Investing in Private Equity

Why invest in Private Equity?

Private equity invest­ments are an estab­lished component of investment port­folios due to their attractive return potential, the diver­si­fi­cation effect in the port­folio and the focus on long-term, sustainable value gener­ation.

The continuous rise in demand has led to a signif­icant expansion of the market over the last 20 years. Careful selection and effective access management will continue to be essential for sustainable success in the future. The past few years, which have been char­ac­terised by crises, have also led to a rethink in terms of value gener­ation. The main focus is no longer solely on financial opti­mi­sation, but on genuine growth based on oper­a­tional added value.

YIELCO focuses on oppor­tu­nities across the various private equity strategies (venture capital, growth capital, buyout, turn­around), partic­u­larly in the buyout area, with a focus on “value investing”. The focus here is on trans­ac­tions that have a higher degree of complexity and can be acquired at low entry valu­a­tions and compa­rably low levels of debt. In its imple­men­tation, YIELCO focuses on managers who have strong oper­a­tional value creation approaches and resources. This approach enables the port­folio to be posi­tioned inde­pen­dently of market cycles and opens up signif­icant return potential while at the same time providing a high level of risk protection. This differ­en­tiated investment strategy has led to an extremely successful port­folio, which YIELCO Private Equity makes available to its investors via broadly diver­sified funds of funds and co-investment funds.

Fund of funds

YIELCO’s Private Equity fund of funds offering comprises two programme series that pursue the same strategy but focus on different regions (Europe and the USA). The differ­en­tiated investment focus is on fund managers that pursue a value investing strategy in the small- and mid-market and that are char­ac­terised by a strong oper­a­tional approach to generate value. The indi­vidual programmes typi­cally comprise around 15 fund invest­ments (primaries and secon­daries), which leads to a broad diver­si­fi­cation containing more than 150 companies.

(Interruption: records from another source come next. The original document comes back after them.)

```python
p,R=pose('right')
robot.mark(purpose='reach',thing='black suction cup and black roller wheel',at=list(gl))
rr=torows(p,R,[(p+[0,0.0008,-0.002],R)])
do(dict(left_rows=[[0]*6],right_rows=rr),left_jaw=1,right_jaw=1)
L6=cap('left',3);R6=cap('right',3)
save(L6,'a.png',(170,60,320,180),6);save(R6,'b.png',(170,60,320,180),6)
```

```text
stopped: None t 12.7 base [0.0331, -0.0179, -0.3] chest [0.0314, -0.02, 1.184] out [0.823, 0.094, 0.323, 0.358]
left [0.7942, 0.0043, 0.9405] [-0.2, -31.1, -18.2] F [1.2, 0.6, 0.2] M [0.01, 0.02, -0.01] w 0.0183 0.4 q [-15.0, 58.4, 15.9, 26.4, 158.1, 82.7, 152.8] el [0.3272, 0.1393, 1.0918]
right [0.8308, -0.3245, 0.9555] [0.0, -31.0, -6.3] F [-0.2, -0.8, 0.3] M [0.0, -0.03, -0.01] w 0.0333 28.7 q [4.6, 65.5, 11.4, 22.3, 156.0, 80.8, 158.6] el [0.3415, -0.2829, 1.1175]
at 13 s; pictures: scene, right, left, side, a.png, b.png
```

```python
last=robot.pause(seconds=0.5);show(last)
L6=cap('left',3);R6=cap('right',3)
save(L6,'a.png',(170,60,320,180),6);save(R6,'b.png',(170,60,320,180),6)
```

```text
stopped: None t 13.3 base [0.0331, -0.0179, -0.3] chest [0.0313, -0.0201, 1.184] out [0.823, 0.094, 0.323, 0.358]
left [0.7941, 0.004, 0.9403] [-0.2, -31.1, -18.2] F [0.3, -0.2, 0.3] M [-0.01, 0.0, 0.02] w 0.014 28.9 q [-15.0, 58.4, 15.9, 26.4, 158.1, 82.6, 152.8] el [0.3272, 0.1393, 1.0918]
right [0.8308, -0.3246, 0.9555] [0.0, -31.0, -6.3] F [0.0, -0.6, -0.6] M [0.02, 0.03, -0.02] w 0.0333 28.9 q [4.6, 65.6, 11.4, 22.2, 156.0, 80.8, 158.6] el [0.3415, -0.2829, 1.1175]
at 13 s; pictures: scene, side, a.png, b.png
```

  • YIELCO Private Equity USA I, 2016
  • YIELCO Private Equity USA II, 2019
  • YIELCO Private Equity USA III, 2022
  • YIELCO Private Equity Europe I, 2017
  • YIELCO Private Equity Europe II, 2021

Co-invest­ments

With the YIELCO Defensive Invest­ments programme series, which carries on with the fund of fund strategy. YIELCO offers access to attractive co-investment oppor­tu­nities in the USA and Europe. The investment focus is on value investing oppor­tu­nities in the small- and mid-market, whereby the port­folio is specif­i­cally defen­sively orien­tated via low entry valu­a­tions and debt ratios. The focus is on complex trans­ac­tions, Corporate Succession Solu­tions, carve-outs, broken auctions and neglected private equity port­folio companies (“orphans”). The port­folio structure typi­cally comprises of around 15 direct company invest­ments.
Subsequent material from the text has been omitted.